You obviously have never met humans. It's a lot easier to remember a giant heavy thing that a light fun thing. Oops, I left my iPad next to my bed last night instead of putting it in my backpack. Too bad the backpack felt exactly the same with and without it. Oops, I forgot to charge my iPad last night. Seriously, have you met any kids in the last 10 years? At any given time, a quarter of the cell phone toting kids in high school have either forgotten their phone somewhere or forgotten to charge it. The iPad's going to be worse, because it's used for learning, not exciting socializing.
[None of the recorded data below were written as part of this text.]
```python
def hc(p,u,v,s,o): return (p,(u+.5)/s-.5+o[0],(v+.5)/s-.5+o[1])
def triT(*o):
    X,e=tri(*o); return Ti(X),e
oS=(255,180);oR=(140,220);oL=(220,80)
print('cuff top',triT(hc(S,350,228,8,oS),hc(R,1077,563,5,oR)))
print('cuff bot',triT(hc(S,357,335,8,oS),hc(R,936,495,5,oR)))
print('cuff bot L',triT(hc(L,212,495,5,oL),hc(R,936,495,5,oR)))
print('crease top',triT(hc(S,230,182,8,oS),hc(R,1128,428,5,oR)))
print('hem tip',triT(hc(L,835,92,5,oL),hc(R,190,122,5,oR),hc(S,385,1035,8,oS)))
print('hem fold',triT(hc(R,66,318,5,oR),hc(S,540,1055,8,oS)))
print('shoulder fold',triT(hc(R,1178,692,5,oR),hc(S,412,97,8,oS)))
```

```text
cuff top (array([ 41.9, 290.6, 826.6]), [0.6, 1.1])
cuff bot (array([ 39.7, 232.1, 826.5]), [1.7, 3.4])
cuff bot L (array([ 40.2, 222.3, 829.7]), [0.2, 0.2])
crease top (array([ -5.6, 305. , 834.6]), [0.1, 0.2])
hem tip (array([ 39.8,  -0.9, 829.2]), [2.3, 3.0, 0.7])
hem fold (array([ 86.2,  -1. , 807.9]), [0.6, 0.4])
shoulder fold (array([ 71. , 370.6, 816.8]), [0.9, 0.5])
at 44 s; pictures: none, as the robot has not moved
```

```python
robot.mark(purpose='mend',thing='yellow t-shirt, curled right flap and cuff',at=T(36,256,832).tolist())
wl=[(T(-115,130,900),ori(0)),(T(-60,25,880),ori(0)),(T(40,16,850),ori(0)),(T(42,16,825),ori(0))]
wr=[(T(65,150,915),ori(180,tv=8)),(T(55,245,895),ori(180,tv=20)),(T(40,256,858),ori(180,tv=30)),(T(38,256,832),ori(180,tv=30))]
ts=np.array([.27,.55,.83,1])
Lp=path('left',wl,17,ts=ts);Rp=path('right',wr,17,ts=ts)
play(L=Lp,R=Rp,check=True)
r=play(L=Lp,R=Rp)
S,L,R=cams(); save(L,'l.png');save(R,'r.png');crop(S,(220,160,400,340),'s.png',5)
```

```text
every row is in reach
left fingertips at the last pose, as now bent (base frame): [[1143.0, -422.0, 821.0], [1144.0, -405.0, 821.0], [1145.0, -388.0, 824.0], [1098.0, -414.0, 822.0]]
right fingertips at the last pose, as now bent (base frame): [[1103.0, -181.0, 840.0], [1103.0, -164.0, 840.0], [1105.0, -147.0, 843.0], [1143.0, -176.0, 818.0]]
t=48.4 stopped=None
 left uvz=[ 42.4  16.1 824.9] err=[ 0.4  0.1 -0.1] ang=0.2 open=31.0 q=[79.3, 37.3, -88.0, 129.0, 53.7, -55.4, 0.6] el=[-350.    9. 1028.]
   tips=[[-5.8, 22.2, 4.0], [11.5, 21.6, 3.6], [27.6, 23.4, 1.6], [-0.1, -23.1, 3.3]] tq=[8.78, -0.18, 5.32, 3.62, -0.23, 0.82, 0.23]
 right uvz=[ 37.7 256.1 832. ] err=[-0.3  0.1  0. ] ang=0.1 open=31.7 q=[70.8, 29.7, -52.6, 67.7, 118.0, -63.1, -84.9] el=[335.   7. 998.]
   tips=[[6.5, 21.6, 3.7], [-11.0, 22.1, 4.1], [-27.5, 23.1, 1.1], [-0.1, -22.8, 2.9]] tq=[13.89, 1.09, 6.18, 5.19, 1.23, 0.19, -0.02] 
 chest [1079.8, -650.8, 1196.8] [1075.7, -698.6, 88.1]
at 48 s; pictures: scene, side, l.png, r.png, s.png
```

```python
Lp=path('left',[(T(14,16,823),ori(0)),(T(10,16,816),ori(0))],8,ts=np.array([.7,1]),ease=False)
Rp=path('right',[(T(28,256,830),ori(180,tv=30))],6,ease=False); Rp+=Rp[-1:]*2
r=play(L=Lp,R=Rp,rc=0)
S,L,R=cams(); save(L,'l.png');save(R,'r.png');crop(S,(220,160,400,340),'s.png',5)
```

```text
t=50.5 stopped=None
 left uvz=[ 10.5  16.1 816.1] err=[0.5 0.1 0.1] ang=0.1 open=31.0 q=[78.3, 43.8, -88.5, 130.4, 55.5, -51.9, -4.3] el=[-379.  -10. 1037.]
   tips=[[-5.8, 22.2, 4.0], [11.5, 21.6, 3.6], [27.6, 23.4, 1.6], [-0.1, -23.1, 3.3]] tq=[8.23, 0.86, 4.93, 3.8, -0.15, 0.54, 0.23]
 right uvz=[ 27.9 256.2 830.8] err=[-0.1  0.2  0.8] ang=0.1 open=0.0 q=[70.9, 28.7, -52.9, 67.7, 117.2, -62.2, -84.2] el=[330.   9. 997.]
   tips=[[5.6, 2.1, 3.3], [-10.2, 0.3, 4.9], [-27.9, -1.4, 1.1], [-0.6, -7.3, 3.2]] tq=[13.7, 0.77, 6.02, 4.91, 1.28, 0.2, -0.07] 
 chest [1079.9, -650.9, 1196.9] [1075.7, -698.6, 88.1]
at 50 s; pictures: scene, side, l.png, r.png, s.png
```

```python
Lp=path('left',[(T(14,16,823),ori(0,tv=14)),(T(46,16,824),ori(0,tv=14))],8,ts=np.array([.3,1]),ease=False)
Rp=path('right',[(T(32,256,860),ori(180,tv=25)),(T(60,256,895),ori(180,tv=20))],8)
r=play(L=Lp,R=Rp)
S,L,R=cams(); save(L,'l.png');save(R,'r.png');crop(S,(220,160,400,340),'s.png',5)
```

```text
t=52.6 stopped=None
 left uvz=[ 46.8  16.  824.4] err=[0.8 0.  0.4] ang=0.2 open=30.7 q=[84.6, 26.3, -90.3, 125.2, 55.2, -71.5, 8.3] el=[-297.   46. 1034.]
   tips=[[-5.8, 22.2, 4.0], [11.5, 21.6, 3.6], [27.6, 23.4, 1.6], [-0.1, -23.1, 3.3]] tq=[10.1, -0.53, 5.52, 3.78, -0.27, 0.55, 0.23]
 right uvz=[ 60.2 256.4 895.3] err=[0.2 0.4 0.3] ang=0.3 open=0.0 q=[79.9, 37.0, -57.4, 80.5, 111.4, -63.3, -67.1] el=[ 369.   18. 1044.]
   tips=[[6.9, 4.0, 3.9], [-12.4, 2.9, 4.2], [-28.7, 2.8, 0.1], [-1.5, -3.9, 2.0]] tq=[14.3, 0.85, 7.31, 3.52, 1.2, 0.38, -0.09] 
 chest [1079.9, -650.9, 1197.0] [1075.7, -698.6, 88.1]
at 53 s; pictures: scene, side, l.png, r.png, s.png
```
The iPad's battery life is terribly short. If a kid needs to use it in most classes throughout the day and then for homework at night (which will already be pushing its single charge limits on a busy 16 hour school + study day), they only get one chance to remember to charge it.
Also, while the iPad is good for quickly flipping through pages, it's nowhere near as good as a textbook. Most everyone in advanced science or math classes (and I'm probably foolishly discriminating against history, psychology, etc. here) spends a lot of time with several (>2) pages bookmarked and accessed several times a minute while sorting out new concepts in challenging problem sets. This is mostly a software problem, but as of now the available reader software is going to make this more painful than it is with a textbook. Furthermore, the low resolution of the iPad screen just can't compete with the 300 dpi printing on an 11" tall textbook, so the information that took 3 textbook pages flips will now take several more pages of on the iPad.
For that matter, students drop things all the time. Textbooks get bent a bit. iPads shatter.
"I zero-index my hamsters" - Willtor (147206)
I'm taking a couple of online class this fall towards a Masters degree. I just bought a Kindle and decided that it would be a cool experiment to buy the Kindle version of the text books. That way I could have them with me all the time without having to lug 150lbs of textbooks. Plus it would let me do some reading during down-times at work (the classes are work sponsored).
However, after only a week I found that the inability to see a whole page at a time and the inability to flip through the pages to find something quickly within the chapters that are part of the reading assignment for the week makes it much harder to learn. I've taught myself how to scan and read pages and paragraphs. I've also taught myself how to scan through pages to find relevent material. You just can't do that with an e-reader. As a result, I have ordered the physical text books. I'll still use the digital editions when I go on vacation later this fall, but my primary reading material will be in book form.
That being said, it's quite possible that someone starting out with an e-reader in school and continuing on through College would almost do as well as I do with text books. I still think that e-readers (Kindle or iPad) have a long way to go. To finally be usefull, you need to be able to copy and paste, search within a chapter range, etc.
David
I hate to point this out on a site like Slashdot, but the openness of a platform is not always the most important thing when buying a product like an iPad. And trendiness isn't why the ipad is so popular, either.